Par exemple, le journaliste Basiretçi Ali Efendi a été placé en garde à vue car son nom figurait parmi les organisateurs du coup d'État du palais d'Ali Suavi, mais après un procès de 6 mois, il a été envoyé en exil, puis gracié et nommé à des fonctions publiques.
En dehors de cela, le propriétaire du magazine Çocuk Bahçesi a été arrêté parce qu'Ömer Naci et Rıza Tevfik s'étaient disputés dans leurs colonnes. Hormis ces cas, le nombre de journalistes emprisonnés durant les 32 années de despotisme et de régime oppressif d'Abdülhamid était quasi nul.
Mais en est-il de même aujourd'hui ?
Selon les rapports internationaux, au premier semestre 2023, des violences physiques ont été exercées contre des journalistes dans 40 affaires distinctes en Turquie.
À l'époque d'Abdülhamid, le nombre de journalistes emprisonnés se comptait sur les doigts d'une main ; au 1er juillet 2023, ce chiffre était de 56.
À l'époque, sous Abdülhamid, on ne pouvait pas critiquer Abdülhamid, mais on pouvait critiquer ses fonctionnaires, par exemple. Aujourd'hui, on ne peut pas critiquer le président, mais en plus, on ne peut pas critiquer ses fonctionnaires. C'est un délit.
Non seulement critiquer est un délit, mais rapporter les propos de celui qui critique en est un aussi.

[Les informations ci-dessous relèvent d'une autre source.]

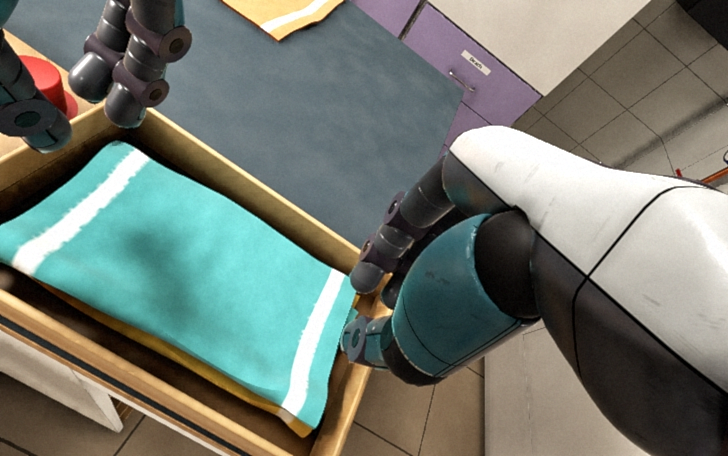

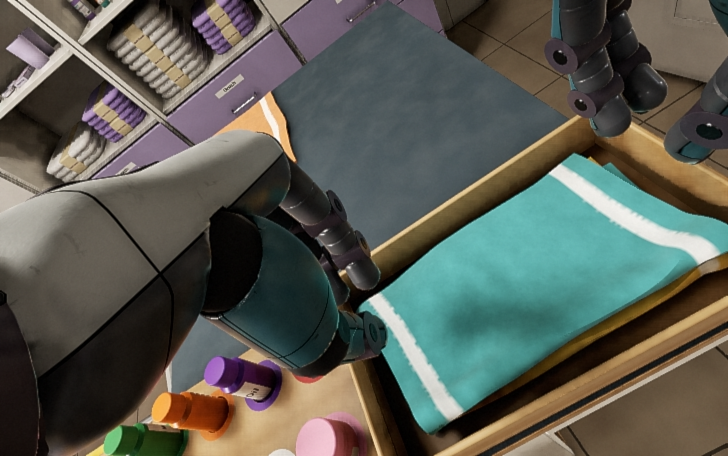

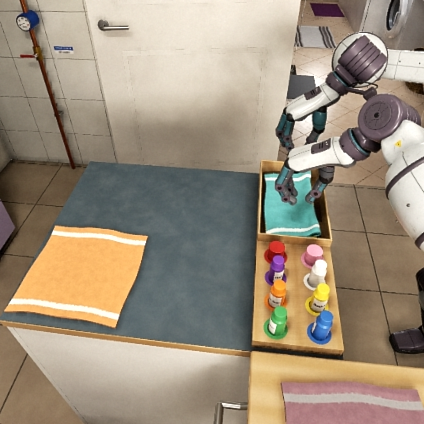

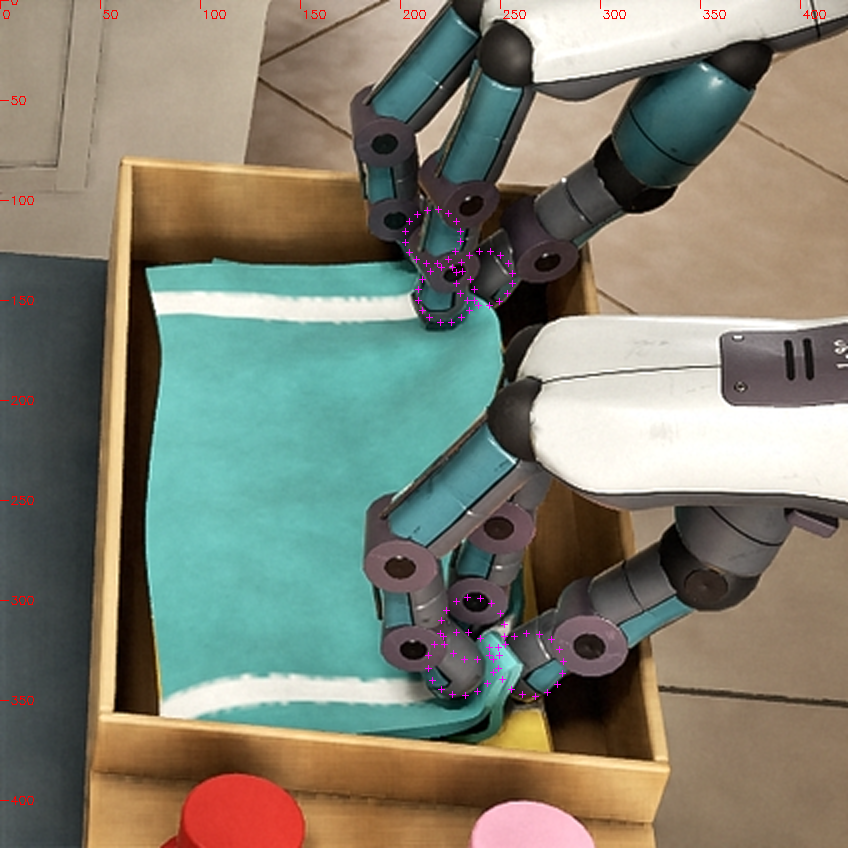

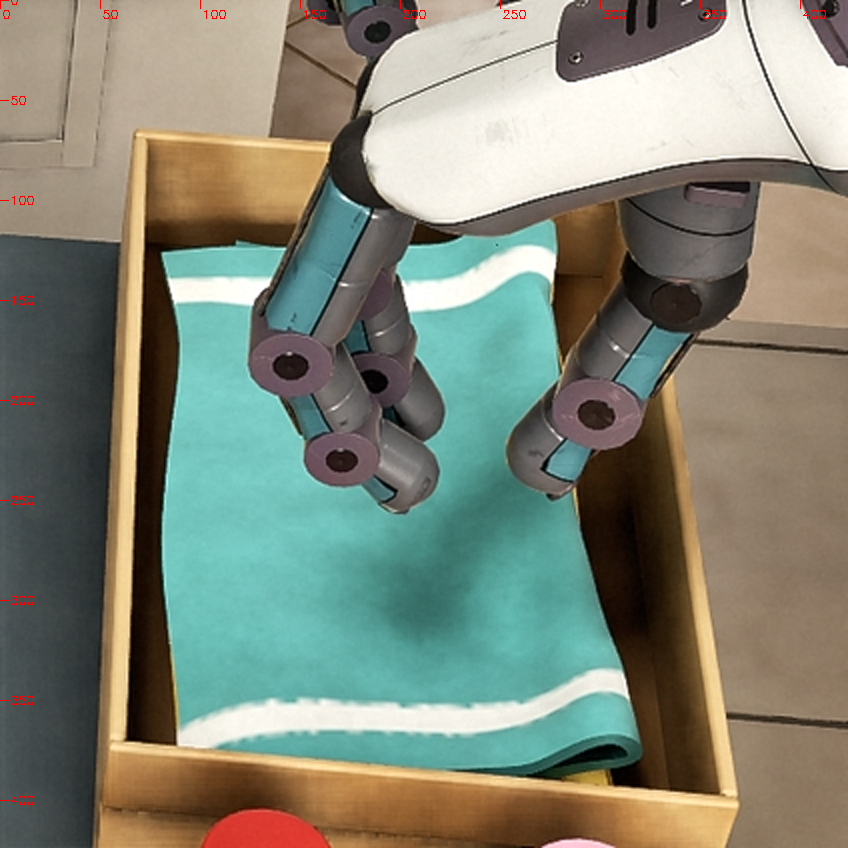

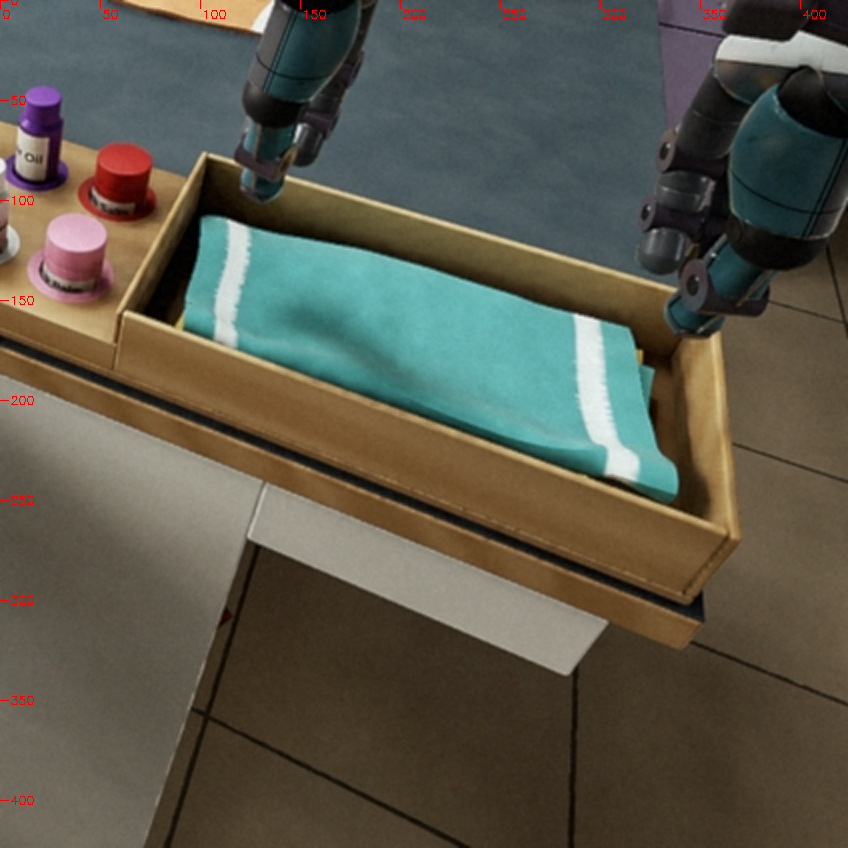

Dans ce contexte, un procès a été intenté contre Nagihan Yılkın et Mustafa Büyüksipahi pour avoir couvert une plainte pénale concernant des allégations selon lesquelles le gouverneur d'Istanbul, Davut Gül, n'aurait pas lutté contre un réseau de corruption lorsqu'il était gouverneur de Gaziantep et aurait permis à son personnel de recevoir des pots-de-vin.
En somme, nous avons compris que rapporter des allégations contre des fonctionnaires de l'État est un délit, mais rapporter l'existence d'une plainte pénale l'est aussi.
Et ainsi, le pays recule dans les classements mondiaux.
La Turquie occupe la 165e place sur 180 pays dans le Classement mondial de la liberté de la presse.
On en viendrait presque à regretter la censure d'Abdülhamid.